Porwanie w „Barwach szczęścia”
„Barwy szczęścia” to jeden z najchętniej oglądanych polskich seriali! Produkcja Telewizji Polskiej zagościła na ekranach w 2007 roku i od tego czasu bawi i wzrusza widzów. W minionych sezonach wydarzyło się już naprawdę sporo, ale scenarzyści nie powiedzieli jeszcze ostatniego słowa. Najnowsze epizody były pełne wielu emocjonujących momentów, a wszystko za sprawą porwania dziecka! Mały Tadzio został uprowadzony, a przerażona Bożena (Marieta Żukowska) została całkiem sama po tym, jak jej mąż – Bruno (Lesław Żurek) znalazł się w szpitalu psychiatrycznym. W minionych odcinkach Tadzio trafił już do Stańskiej, która postawiła niemal wszystko na jedną kartę. Kiedy porywacze zażądali od niej okupu wynoszącego 2 miliony, najpierw gorączkowo zaczęła zbierać gotówkę, a następnie poprosiła o pomoc swojego adwokata – Klemensa (Sebastian Perdek). Kobieta podjęła również bardzo ważną decyzję – postanowiła zataić przed policją całą akcję, tym samym działając na własną rękę! Dodatkowo swoje udziały w hotelu przepisała na wroga męża – Zaborskiego (Wojciech Solarz), który może być związany z porwaniem: wszystko po to, by ratować chłopca! Finalnie Tadzio trafił w jej ramiona, ale rozbudowany wątek Bożeny nie spodobał się widzom…
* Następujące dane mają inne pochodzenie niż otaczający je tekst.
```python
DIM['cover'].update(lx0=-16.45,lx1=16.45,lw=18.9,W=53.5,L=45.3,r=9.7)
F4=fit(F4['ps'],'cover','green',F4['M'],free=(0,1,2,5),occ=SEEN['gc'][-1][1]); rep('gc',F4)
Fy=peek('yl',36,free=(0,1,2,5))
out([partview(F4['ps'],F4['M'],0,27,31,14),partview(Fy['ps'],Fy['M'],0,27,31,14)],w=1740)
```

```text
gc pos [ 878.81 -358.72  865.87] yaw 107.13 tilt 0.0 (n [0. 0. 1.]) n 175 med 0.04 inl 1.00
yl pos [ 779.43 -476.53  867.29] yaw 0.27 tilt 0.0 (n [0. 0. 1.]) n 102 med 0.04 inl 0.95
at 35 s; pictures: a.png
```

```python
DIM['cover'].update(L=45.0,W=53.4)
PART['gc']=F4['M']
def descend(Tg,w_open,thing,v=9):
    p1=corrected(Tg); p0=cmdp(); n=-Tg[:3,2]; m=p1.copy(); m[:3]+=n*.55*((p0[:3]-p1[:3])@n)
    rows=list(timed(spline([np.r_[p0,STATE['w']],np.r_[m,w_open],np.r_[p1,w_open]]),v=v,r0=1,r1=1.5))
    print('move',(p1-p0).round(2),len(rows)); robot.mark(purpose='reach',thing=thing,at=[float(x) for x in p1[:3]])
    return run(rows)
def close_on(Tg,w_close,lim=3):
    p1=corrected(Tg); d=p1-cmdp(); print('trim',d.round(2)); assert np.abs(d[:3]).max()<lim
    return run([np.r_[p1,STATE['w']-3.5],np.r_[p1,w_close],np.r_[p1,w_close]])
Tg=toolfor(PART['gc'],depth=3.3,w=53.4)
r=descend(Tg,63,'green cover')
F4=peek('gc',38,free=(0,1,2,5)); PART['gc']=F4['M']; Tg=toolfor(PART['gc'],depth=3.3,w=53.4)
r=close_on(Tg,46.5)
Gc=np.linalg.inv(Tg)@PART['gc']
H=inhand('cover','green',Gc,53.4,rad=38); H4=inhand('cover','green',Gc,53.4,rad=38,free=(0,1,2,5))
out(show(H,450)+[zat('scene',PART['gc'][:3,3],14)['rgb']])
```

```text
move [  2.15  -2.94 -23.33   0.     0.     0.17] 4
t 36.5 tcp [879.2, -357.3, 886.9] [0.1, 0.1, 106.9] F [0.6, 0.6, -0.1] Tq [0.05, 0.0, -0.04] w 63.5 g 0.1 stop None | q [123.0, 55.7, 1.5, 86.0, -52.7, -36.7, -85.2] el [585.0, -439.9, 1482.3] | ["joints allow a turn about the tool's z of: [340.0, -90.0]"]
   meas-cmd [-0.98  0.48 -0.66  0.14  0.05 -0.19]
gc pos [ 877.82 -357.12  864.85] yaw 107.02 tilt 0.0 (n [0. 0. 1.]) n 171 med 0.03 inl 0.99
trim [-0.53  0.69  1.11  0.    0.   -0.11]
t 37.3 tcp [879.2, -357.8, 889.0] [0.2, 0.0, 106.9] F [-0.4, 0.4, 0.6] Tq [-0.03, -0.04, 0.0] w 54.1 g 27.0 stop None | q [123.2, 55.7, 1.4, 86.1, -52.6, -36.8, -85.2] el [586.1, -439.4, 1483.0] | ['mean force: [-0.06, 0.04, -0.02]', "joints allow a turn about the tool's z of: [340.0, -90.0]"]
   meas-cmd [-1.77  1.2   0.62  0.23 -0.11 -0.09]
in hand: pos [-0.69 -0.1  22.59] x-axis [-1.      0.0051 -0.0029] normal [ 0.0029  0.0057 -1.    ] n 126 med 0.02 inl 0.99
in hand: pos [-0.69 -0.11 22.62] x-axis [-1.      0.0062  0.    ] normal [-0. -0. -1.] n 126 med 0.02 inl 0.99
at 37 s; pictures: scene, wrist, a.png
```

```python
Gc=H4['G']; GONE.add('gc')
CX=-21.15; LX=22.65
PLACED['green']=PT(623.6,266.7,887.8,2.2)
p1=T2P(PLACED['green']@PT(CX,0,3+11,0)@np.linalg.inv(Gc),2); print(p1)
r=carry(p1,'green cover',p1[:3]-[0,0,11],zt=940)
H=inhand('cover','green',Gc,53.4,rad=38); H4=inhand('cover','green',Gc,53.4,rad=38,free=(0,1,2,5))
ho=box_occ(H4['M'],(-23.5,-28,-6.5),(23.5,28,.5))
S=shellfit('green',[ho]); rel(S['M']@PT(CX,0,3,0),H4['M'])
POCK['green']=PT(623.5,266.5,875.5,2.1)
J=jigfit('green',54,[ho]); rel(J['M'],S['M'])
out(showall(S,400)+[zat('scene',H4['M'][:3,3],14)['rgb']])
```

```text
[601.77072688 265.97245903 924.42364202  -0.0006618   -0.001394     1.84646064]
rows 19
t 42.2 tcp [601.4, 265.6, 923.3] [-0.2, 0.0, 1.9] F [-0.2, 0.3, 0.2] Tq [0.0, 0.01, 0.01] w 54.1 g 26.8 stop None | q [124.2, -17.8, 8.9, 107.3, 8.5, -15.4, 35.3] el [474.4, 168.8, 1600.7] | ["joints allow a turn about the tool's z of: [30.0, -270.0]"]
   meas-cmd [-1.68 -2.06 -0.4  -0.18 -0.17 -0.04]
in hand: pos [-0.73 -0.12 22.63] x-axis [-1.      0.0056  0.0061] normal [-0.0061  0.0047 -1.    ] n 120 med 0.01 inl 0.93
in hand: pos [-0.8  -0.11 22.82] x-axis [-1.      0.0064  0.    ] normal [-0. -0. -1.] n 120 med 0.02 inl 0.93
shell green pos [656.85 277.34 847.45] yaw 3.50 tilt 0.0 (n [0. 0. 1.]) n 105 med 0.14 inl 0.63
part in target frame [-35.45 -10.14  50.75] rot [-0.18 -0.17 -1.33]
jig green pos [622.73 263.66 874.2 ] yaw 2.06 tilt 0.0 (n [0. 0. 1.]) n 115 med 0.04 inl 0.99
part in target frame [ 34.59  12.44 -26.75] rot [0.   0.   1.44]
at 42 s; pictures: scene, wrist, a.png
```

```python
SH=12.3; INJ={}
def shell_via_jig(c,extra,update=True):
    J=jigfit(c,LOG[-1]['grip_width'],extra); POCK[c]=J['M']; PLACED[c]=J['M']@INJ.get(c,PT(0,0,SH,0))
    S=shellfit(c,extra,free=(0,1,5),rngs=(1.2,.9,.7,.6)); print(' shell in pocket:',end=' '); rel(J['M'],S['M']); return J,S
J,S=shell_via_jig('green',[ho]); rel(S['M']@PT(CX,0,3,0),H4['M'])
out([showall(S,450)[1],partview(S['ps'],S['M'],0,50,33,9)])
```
Widzowie komentują nowe odcinki „Barw szczęścia”
Po emisji ostatnich odcinków „Barw szczęścia” w mediach społecznościowych rozgorzała gorąca dyskusja na temat działań scenarzystów. Zdaniem niektórych widzów twórcy zapomnieli o bardzo istotnej kwestii z przeszłości Bożeny: Stańska swego czasu swoją zawodową przyszłość wiązała bowiem ze… służbami specjalnymi! Według odbiorców osoba o takim zapleczu powinna zupełnie inaczej postępować w przypadku trudnej, życiowej sytuacji:
Bożena była w służbach specjalnych, czy reżyser scenarzysta zapomnieliście, sama zapomniała.
Dlaczego Bożenkę robią taką naiwną (…).
Bożena była w służbach specjalnych… Nawet bombę rozbrajała…a tak dała się podejść. Chyba scenarzysta o tym fakcie zapomniał...
Jak potoczą się dalsze losy bohaterów serialu: „Barwy szczęścia”? Przekonamy się o tym, śledząc nowe odcinki!